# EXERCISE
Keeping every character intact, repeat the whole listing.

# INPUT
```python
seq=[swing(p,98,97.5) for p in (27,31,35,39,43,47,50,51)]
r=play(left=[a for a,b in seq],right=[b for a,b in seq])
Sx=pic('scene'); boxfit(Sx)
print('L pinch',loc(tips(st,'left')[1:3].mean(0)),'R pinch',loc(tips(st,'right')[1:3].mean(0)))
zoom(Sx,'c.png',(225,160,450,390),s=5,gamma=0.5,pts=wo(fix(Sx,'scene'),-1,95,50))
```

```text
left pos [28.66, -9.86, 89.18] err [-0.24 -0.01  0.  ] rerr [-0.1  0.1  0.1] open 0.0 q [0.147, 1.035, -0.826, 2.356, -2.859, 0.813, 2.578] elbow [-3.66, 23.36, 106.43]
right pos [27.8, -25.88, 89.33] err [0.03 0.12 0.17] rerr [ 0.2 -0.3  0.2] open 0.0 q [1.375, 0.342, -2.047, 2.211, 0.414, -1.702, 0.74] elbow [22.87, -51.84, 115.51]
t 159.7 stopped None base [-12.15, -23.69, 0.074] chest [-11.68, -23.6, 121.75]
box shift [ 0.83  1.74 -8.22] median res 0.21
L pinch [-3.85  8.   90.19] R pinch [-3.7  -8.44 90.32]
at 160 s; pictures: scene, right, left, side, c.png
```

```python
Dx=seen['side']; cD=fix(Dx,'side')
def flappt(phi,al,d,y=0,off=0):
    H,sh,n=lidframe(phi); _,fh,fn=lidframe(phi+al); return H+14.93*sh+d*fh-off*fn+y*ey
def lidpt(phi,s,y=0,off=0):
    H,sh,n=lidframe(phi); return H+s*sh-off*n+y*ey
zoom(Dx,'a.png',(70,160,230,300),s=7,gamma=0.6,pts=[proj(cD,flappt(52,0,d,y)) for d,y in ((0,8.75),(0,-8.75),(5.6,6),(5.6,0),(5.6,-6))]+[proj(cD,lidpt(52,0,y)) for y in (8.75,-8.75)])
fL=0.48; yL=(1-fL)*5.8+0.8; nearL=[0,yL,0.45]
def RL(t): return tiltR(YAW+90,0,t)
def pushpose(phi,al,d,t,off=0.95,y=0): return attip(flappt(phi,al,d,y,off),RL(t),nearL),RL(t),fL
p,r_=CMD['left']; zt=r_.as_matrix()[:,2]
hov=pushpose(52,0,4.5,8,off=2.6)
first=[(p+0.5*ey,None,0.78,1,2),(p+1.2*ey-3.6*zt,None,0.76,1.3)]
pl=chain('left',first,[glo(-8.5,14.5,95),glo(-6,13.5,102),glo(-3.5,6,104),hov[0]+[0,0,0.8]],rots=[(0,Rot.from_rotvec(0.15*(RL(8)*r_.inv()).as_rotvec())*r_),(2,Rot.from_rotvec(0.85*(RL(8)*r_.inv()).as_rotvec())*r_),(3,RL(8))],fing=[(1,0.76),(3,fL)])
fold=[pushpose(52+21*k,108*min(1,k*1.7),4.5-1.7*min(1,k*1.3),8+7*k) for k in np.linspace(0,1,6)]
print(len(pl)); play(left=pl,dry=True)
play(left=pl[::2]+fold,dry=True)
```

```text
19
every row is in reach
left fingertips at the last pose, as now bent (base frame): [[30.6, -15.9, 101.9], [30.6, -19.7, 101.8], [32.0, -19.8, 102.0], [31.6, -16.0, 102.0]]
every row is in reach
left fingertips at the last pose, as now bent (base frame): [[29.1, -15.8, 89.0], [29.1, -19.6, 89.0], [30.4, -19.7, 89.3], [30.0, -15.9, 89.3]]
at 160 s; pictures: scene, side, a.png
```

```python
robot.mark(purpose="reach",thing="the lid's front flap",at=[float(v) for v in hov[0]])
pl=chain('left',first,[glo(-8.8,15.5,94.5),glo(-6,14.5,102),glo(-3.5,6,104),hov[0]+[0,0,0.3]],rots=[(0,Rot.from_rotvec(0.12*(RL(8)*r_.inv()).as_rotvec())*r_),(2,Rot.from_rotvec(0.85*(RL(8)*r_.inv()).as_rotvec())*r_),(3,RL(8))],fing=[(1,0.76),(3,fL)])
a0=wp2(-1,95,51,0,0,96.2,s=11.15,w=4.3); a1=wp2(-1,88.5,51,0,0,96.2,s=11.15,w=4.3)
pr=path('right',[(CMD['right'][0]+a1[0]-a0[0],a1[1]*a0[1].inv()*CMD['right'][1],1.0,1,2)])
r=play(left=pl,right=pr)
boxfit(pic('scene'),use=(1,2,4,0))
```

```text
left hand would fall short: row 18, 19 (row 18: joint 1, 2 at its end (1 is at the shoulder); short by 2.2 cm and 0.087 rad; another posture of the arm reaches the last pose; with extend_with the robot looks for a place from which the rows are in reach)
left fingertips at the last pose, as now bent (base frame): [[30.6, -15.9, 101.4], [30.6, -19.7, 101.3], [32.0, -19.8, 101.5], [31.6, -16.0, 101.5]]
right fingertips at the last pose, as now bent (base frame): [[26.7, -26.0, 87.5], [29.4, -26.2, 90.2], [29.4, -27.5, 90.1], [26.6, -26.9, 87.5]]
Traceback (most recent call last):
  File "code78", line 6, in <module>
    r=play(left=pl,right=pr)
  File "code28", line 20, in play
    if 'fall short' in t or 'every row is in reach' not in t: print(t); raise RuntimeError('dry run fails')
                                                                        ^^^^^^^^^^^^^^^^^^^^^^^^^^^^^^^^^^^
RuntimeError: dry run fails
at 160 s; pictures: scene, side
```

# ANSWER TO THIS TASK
```python
seq=[swing(p,98,97.5) for p in (27,31,35,39,43,47,50,51)]
r=play(left=[a for a,b in seq],right=[b for a,b in seq])
Sx=pic('scene'); boxfit(Sx)
print('L pinch',loc(tips(st,'left')[1:3].mean(0)),'R pinch',loc(tips(st,'right')[1:3].mean(0)))
zoom(Sx,'c.png',(225,160,450,390),s=5,gamma=0.5,pts=wo(fix(Sx,'scene'),-1,95,50))
```

```text
left pos [28.66, -9.86, 89.18] err [-0.24 -0.01  0.  ] rerr [-0.1  0.1  0.1] open 0.0 q [0.147, 1.035, -0.826, 2.356, -2.859, 0.813, 2.578] elbow [-3.66, 23.36, 106.43]
right pos [27.8, -25.88, 89.33] err [0.03 0.12 0.17] rerr [ 0.2 -0.3  0.2] open 0.0 q [1.375, 0.342, -2.047, 2.211, 0.414, -1.702, 0.74] elbow [22.87, -51.84, 115.51]
t 159.7 stopped None base [-12.15, -23.69, 0.074] chest [-11.68, -23.6, 121.75]
box shift [ 0.83  1.74 -8.22] median res 0.21
L pinch [-3.85  8.   90.19] R pinch [-3.7  -8.44 90.32]
at 160 s; pictures: scene, right, left, side, c.png
```

```python
Dx=seen['side']; cD=fix(Dx,'side')
def flappt(phi,al,d,y=0,off=0):
    H,sh,n=lidframe(phi); _,fh,fn=lidframe(phi+al); return H+14.93*sh+d*fh-off*fn+y*ey
def lidpt(phi,s,y=0,off=0):
    H,sh,n=lidframe(phi); return H+s*sh-off*n+y*ey
zoom(Dx,'a.png',(70,160,230,300),s=7,gamma=0.6,pts=[proj(cD,flappt(52,0,d,y)) for d,y in ((0,8.75),(0,-8.75),(5.6,6),(5.6,0),(5.6,-6))]+[proj(cD,lidpt(52,0,y)) for y in (8.75,-8.75)])
fL=0.48; yL=(1-fL)*5.8+0.8; nearL=[0,yL,0.45]
def RL(t): return tiltR(YAW+90,0,t)
def pushpose(phi,al,d,t,off=0.95,y=0): return attip(flappt(phi,al,d,y,off),RL(t),nearL),RL(t),fL
p,r_=CMD['left']; zt=r_.as_matrix()[:,2]
hov=pushpose(52,0,4.5,8,off=2.6)
first=[(p+0.5*ey,None,0.78,1,2),(p+1.2*ey-3.6*zt,None,0.76,1.3)]
pl=chain('left',first,[glo(-8.5,14.5,95),glo(-6,13.5,102),glo(-3.5,6,104),hov[0]+[0,0,0.8]],rots=[(0,Rot.from_rotvec(0.15*(RL(8)*r_.inv()).as_rotvec())*r_),(2,Rot.from_rotvec(0.85*(RL(8)*r_.inv()).as_rotvec())*r_),(3,RL(8))],fing=[(1,0.76),(3,fL)])
fold=[pushpose(52+21*k,108*min(1,k*1.7),4.5-1.7*min(1,k*1.3),8+7*k) for k in np.linspace(0,1,6)]
print(len(pl)); play(left=pl,dry=True)
play(left=pl[::2]+fold,dry=True)
```

```text
19
every row is in reach
left fingertips at the last pose, as now bent (base frame): [[30.6, -15.9, 101.9], [30.6, -19.7, 101.8], [32.0, -19.8, 102.0], [31.6, -16.0, 102.0]]
every row is in reach
left fingertips at the last pose, as now bent (base frame): [[29.1, -15.8, 89.0], [29.1, -19.6, 89.0], [30.4, -19.7, 89.3], [30.0, -15.9, 89.3]]
at 160 s; pictures: scene, side, a.png
```

```python
robot.mark(purpose="reach",thing="the lid's front flap",at=[float(v) for v in hov[0]])
pl=chain('left',first,[glo(-8.8,15.5,94.5),glo(-6,14.5,102),glo(-3.5,6,104),hov[0]+[0,0,0.3]],rots=[(0,Rot.from_rotvec(0.12*(RL(8)*r_.inv()).as_rotvec())*r_),(2,Rot.from_rotvec(0.85*(RL(8)*r_.inv()).as_rotvec())*r_),(3,RL(8))],fing=[(1,0.76),(3,fL)])
a0=wp2(-1,95,51,0,0,96.2,s=11.15,w=4.3); a1=wp2(-1,88.5,51,0,0,96.2,s=11.15,w=4.3)
pr=path('right',[(CMD['right'][0]+a1[0]-a0[0],a1[1]*a0[1].inv()*CMD['right'][1],1.0,1,2)])
r=play(left=pl,right=pr)
boxfit(pic('scene'),use=(1,2,4,0))
```

```text
left hand would fall short: row 18, 19 (row 18: joint 1, 2 at its end (1 is at the shoulder); short by 2.2 cm and 0.087 rad; another posture of the arm reaches the last pose; with extend_with the robot looks for a place from which the rows are in reach)
left fingertips at the last pose, as now bent (base frame): [[30.6, -15.9, 101.4], [30.6, -19.7, 101.3], [32.0, -19.8, 101.5], [31.6, -16.0, 101.5]]
right fingertips at the last pose, as now bent (base frame): [[26.7, -26.0, 87.5], [29.4, -26.2, 90.2], [29.4, -27.5, 90.1], [26.6, -26.9, 87.5]]
Traceback (most recent call last):
  File "code78", line 6, in <module>
    r=play(left=pl,right=pr)
  File "code28", line 20, in play
    if 'fall short' in t or 'every row is in reach' not in t: print(t); raise RuntimeError('dry run fails')
                                                                        ^^^^^^^^^^^^^^^^^^^^^^^^^^^^^^^^^^^
RuntimeError: dry run fails
at 160 s; pictures: scene, side
```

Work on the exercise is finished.